Esta biografía rastreará su respuesta creativa a tales recuerdos. En sus épocas de mayor fortaleza, Virginia no deseaba detenerse en la muerte misma sin pintar retratos perdurables. Estos retratos no eran fotográficos: distorsionaba el modelo para insertar el recuerdo personal en algún molde histórico o universal. La abnegada señora Ramsay, inspirada en el recuerdo que Virginia tenía de su madre, se transmuta en la quintaesencia victoriana y en la viva encarnación de la maternidad cuando lee para sus hijos. De este modo, Virginia recuperó a los muertos y los perpetuó sobre el papel a la manera en que Lily Briscoe, la artista de Al faro, perpetúa sobre el lienzo a la familia victoriana.

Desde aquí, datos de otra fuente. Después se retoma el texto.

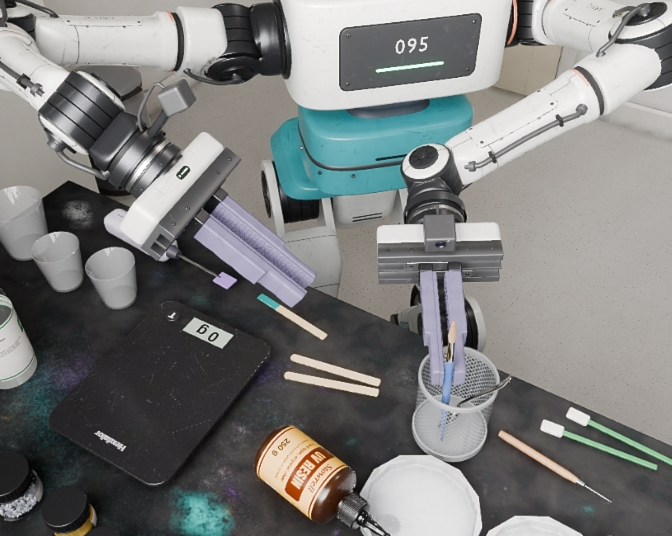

La impronta que Virginia Woolf imprimió en el público fue la imagen de la modernidad de los primeros años veinte, hasta que, en la década de los sesenta, esta imagen se desplazó hacia otra verdad parcial: la Virginia feminista que apoya la lucha por los derechos de las mujeres. Ahora que es posible ver ambas imágenes con la perspectiva de las obras completas, incluidas las inéditas, está claro que su etapa como gran sacerdotisa de la novela moderna fue bastante corta, y que su polémica feminista era un intento de reescribir, más que de desechar, el modelo victoriano de femineidad. Miró hacia atrás en busca de sus modelos, y su carrera, en parte, puede definirse por el juego del recuerdo, por un sentido agudo del pasado y, especialmente, por los lazos que estableció con el siglo XIX. También en parte puede definirse por un anhelo de anonimato que se tornó más explícito hacia el final de su actividad literaria. Fue un distanciamiento de la cohibida superioridad de los escritores modernos hacia la vida de los seres oscuros, en particular la vida de las mujeres, en la que buscaba una historia opuesta a la del poder, a la de los reyes con teteras de oro sobre la cabeza.

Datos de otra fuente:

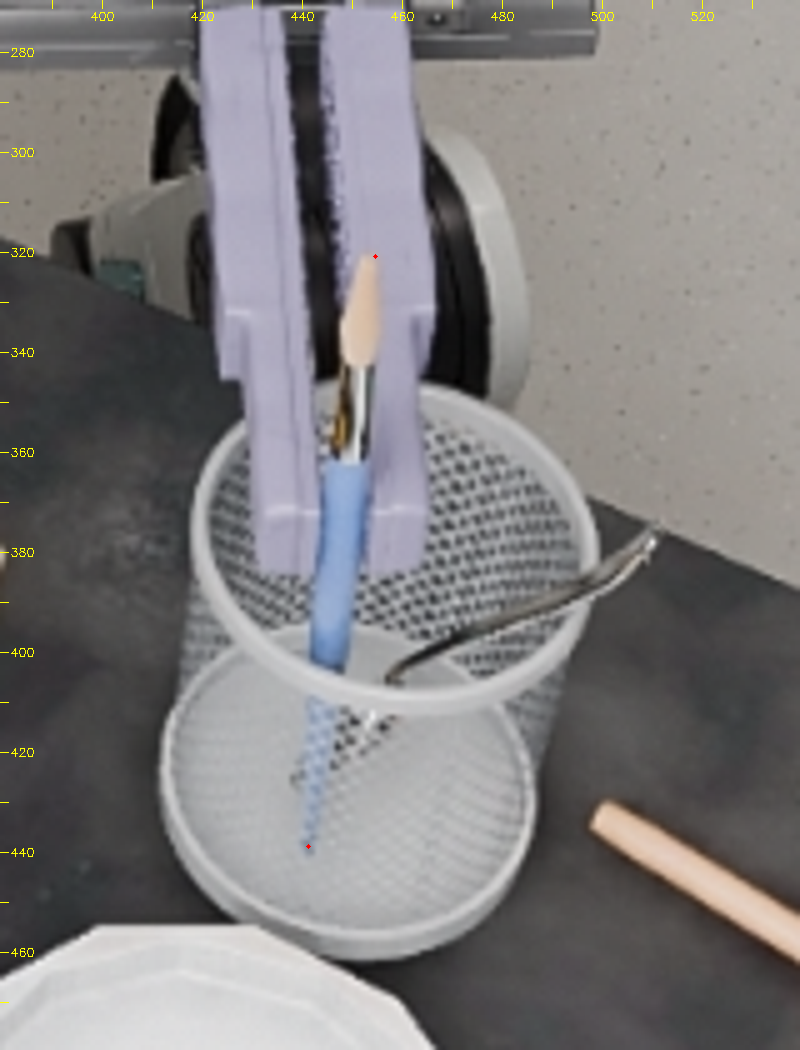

El arte importaba, al igual que el destino de las mujeres, pero la polémica y el experimento estético estaban supeditados a la atracción por lo desconocido. «Tengo un investigador inquieto en mi interior», escribió en su diario. Es esta búsqueda la que ante todo impulsó su obra. El poeta W. Butler Yeats observó que todo el mundo posee «alguna escena única, alguna aventura única… que es la imagen de su vida secreta». La imagen recurrente de Virginia Woolf era un viaje iniciático o la aleta de una forma sumergida que asomaba entre las olas. «¿Por qué no hay una revelación en la vida? —se lamentaba—. ¿Algo en lo que una pueda poner las manos y decir: “Es esto”?… Mi maravillosa y gran intuición me dice que hay algo ahí…». Todas las tardes, cuando daba largos paseos, llamaba a Londres la «tierra inexplorada». Ella no flotaba sobre un complaciente flujo de conciencia; era una exploradora curiosa tras la estela de los viajeros isabelinos, o, digamos, un Darwin que buscaba conocer lo que ella denominaba «la extrañeza infinita de la condición humana».